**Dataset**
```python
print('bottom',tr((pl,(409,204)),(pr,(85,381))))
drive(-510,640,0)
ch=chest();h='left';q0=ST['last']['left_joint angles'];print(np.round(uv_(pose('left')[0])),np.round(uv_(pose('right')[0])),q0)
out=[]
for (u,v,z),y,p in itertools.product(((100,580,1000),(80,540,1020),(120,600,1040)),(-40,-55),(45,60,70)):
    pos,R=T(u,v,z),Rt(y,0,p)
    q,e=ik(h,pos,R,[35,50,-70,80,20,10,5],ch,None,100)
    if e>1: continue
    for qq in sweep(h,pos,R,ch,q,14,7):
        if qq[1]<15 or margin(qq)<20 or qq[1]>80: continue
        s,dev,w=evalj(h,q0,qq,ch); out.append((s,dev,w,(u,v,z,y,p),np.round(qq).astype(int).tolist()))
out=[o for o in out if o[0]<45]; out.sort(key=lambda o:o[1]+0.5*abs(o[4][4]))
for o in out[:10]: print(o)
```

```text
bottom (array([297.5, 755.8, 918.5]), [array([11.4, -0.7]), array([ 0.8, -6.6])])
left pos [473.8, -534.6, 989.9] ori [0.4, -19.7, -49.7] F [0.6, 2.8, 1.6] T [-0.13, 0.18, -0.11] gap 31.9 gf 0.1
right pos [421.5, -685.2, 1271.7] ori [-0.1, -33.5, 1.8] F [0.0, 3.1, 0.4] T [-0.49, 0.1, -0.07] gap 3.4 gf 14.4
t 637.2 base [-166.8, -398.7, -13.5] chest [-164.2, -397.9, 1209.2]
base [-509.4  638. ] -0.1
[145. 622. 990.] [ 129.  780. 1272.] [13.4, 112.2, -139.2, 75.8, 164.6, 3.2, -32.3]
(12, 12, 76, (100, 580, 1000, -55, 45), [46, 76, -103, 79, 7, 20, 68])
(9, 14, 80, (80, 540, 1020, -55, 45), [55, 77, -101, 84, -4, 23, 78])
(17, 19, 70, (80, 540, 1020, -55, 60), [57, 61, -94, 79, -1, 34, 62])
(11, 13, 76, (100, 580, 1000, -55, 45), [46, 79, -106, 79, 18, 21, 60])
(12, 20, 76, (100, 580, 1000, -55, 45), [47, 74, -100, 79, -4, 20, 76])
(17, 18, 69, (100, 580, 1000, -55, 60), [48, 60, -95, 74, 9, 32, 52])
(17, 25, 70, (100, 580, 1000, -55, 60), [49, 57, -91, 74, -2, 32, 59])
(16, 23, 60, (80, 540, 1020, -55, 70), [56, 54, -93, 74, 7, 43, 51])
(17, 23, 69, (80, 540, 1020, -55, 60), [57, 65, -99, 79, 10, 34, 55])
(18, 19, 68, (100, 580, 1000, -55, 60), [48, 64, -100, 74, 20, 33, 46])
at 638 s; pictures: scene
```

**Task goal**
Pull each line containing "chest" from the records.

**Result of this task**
ch=chest();h='left';q0=ST['last']['left_joint angles'];print(np.round(uv_(pose('left')[0])),np.round(uv_(pose('right')[0])),q0)
t 637.2 base [-166.8, -398.7, -13.5] chest [-164.2, -397.9, 1209.2]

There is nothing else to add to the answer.